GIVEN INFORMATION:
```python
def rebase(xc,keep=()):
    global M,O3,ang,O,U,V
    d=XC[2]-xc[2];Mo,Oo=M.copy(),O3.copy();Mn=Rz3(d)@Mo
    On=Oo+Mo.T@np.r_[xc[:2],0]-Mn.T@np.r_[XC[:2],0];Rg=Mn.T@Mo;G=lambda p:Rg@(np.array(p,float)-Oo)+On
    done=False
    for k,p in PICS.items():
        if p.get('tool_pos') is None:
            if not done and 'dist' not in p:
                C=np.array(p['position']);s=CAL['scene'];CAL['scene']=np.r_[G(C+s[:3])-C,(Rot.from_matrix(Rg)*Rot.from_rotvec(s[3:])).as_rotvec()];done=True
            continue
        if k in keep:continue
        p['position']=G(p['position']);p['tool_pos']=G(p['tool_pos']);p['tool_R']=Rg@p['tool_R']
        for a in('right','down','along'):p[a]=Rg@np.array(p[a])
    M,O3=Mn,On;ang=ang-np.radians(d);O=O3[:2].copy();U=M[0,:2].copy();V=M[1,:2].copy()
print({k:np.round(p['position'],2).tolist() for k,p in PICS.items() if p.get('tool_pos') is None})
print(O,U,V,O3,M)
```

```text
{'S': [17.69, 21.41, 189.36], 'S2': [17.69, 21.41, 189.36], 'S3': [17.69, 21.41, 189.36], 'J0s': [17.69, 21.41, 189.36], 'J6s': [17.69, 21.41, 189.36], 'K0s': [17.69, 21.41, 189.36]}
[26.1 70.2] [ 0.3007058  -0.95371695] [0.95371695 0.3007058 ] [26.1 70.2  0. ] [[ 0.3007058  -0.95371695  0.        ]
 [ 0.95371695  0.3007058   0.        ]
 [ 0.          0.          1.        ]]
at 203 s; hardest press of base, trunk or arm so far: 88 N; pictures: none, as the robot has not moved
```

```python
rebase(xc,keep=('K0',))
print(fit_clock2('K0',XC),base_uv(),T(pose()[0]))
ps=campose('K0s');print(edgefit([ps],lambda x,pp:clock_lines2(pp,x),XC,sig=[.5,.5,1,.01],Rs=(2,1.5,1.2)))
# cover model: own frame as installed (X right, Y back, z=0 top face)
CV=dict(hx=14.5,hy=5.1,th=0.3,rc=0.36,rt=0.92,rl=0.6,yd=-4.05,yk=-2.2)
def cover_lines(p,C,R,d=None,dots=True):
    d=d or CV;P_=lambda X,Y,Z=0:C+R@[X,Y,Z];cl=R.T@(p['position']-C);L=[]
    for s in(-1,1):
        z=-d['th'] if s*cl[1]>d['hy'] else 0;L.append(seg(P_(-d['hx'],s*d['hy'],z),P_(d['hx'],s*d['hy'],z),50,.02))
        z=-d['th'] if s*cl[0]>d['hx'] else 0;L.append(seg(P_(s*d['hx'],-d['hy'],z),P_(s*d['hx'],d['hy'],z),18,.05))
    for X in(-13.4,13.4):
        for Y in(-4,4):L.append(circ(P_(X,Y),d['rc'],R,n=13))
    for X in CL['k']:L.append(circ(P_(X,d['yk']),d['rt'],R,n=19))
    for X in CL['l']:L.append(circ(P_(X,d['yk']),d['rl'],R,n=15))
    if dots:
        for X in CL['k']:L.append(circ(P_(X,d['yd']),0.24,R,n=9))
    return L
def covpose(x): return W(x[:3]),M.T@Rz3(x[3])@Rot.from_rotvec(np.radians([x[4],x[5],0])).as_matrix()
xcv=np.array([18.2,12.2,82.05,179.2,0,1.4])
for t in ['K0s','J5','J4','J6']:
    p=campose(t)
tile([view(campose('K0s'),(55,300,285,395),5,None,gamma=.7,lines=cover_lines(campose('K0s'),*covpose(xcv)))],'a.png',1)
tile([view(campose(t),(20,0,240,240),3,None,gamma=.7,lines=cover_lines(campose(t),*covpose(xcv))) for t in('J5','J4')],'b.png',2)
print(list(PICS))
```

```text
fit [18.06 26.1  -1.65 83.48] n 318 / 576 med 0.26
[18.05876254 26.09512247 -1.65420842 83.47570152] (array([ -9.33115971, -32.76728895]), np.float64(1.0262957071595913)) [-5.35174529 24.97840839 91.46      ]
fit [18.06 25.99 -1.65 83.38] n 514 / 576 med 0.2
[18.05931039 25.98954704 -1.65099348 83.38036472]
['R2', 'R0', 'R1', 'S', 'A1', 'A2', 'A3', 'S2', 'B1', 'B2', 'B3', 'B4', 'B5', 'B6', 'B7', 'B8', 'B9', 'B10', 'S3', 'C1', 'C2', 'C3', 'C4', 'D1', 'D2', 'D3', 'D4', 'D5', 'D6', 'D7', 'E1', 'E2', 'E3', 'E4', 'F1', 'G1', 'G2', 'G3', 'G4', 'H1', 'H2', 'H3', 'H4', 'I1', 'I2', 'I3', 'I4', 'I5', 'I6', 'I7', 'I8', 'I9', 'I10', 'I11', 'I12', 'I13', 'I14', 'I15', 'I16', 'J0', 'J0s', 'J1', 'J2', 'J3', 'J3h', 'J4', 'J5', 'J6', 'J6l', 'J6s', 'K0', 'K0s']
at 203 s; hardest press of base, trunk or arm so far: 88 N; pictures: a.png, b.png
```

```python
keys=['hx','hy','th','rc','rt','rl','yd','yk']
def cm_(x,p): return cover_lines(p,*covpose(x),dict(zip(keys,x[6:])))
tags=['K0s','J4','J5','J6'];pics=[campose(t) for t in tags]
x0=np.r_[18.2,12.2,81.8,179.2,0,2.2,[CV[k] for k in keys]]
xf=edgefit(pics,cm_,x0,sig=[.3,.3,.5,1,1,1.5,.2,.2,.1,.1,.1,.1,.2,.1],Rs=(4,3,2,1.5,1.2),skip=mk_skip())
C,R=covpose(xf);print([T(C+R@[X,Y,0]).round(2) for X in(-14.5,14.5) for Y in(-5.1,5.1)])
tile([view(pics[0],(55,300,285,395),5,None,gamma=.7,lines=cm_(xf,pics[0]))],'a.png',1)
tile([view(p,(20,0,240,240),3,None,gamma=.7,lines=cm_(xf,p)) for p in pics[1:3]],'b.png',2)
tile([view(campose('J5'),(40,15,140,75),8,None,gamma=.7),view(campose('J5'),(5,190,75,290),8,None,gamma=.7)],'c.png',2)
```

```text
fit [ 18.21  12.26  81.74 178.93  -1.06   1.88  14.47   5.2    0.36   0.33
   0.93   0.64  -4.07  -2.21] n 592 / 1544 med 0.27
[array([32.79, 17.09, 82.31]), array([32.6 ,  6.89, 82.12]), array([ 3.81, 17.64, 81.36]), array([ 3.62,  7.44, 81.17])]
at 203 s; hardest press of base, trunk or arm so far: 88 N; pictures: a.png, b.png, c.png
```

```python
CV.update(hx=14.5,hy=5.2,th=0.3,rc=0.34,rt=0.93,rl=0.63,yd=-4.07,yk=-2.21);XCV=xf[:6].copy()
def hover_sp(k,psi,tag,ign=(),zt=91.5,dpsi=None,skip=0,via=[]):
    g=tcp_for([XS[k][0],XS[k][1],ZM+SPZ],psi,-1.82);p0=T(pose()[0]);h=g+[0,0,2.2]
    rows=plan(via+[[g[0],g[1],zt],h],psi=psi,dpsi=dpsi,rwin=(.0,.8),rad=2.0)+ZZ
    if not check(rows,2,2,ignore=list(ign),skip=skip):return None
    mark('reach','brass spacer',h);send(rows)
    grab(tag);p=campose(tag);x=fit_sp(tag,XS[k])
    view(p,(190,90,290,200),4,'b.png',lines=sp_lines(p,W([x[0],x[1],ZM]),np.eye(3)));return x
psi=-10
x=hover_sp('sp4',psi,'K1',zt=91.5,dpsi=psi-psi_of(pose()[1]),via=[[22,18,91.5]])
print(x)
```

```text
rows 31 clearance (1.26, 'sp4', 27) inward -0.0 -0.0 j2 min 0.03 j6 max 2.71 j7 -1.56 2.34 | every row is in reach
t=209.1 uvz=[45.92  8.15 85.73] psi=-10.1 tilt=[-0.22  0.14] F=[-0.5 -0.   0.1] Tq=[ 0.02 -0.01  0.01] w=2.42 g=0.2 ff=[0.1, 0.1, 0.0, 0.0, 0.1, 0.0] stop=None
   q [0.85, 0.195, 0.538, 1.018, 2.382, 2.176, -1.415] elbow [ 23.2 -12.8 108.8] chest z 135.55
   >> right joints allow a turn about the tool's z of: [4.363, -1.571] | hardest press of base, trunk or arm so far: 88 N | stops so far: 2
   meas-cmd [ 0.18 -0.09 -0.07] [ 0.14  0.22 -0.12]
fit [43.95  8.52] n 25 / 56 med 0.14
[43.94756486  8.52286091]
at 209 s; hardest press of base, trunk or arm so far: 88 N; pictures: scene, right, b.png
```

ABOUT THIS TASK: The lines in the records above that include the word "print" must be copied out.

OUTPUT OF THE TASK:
print({k:np.round(p['position'],2).tolist() for k,p in PICS.items() if p.get('tool_pos') is None})
print(O,U,V,O3,M)
print(fit_clock2('K0',XC),base_uv(),T(pose()[0]))
ps=campose('K0s');print(edgefit([ps],lambda x,pp:clock_lines2(pp,x),XC,sig=[.5,.5,1,.01],Rs=(2,1.5,1.2)))
print(list(PICS))
C,R=covpose(xf);print([T(C+R@[X,Y,0]).round(2) for X in(-14.5,14.5) for Y in(-5.1,5.1)])
print(x)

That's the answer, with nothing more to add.